The 2008 acquisition of Calabasas-based Countrywide seemed like a bargain at $2.5 billion, but when you add up real-estate losses, legal expenses, and settlements with state and federal agencies, the real price is closer to $40 billion, the WSJ reports, citing sources close to the bank And that doesn't include a 68 percent drop in the value of B of A stock. "It is the worst deal in the history of American finance," said University of North Carolina banking professor Tony Plath. From the Journal:
Bank officials say they finally have their arms around the many problems spawned by Countrywide and that it won't get much worse. Indeed, hopes that the worst is behind it on Countrywide and other fronts has propelled Bank of America's shares to a gain of more than 40% this year, making it the best-performing stock in the Dow Jones Industrial Average.

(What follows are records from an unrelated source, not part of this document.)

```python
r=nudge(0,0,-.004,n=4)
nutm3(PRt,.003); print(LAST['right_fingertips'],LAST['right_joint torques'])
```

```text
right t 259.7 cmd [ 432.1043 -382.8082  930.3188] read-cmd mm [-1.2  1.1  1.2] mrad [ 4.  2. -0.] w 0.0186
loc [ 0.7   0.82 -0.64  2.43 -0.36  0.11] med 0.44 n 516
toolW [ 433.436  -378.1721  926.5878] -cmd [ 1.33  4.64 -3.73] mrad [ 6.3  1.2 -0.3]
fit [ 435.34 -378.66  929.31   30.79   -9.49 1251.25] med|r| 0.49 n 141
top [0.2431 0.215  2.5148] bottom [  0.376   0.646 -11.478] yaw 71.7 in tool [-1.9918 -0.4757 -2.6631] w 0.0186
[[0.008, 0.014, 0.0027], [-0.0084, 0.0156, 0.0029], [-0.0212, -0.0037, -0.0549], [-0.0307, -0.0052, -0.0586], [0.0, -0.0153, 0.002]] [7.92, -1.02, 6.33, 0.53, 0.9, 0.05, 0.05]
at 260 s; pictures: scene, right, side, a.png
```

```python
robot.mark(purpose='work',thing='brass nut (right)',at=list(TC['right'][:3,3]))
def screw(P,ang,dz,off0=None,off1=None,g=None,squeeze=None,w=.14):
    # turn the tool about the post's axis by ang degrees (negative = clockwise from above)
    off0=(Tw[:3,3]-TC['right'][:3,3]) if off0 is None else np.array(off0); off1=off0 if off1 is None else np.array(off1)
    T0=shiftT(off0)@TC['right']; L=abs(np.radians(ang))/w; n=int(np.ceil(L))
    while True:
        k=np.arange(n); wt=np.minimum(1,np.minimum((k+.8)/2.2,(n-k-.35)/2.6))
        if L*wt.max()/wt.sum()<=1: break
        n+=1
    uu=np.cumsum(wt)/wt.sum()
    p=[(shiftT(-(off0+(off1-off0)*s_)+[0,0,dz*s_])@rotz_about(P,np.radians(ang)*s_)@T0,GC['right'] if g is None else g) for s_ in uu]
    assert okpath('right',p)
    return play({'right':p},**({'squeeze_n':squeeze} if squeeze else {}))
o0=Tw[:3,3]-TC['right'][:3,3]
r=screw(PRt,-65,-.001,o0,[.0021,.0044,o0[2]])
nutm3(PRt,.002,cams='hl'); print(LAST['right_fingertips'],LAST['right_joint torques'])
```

Countrywide saddled Bank of America with hundreds of thousands of delinquent borrowers, thrust it into the middle of a foreclosure-paperwork scandal and exposed the bank to countless lawsuits from mortgage-bond investors and insurers. The number of people handling poor-performing real-estate loans for Bank of America ballooned from 5,000 at the time of the Countrywide purchase to 50,000.
Let's also not forget the $67.5 million that Countrywide CEO Angelo Mozilo agreed to pay to settle a civil fraud case brought by the SEC, (though B of A wound up paying a good chunk of that amount). The Justice Department decided not to pursue a criminal case against Mozilo.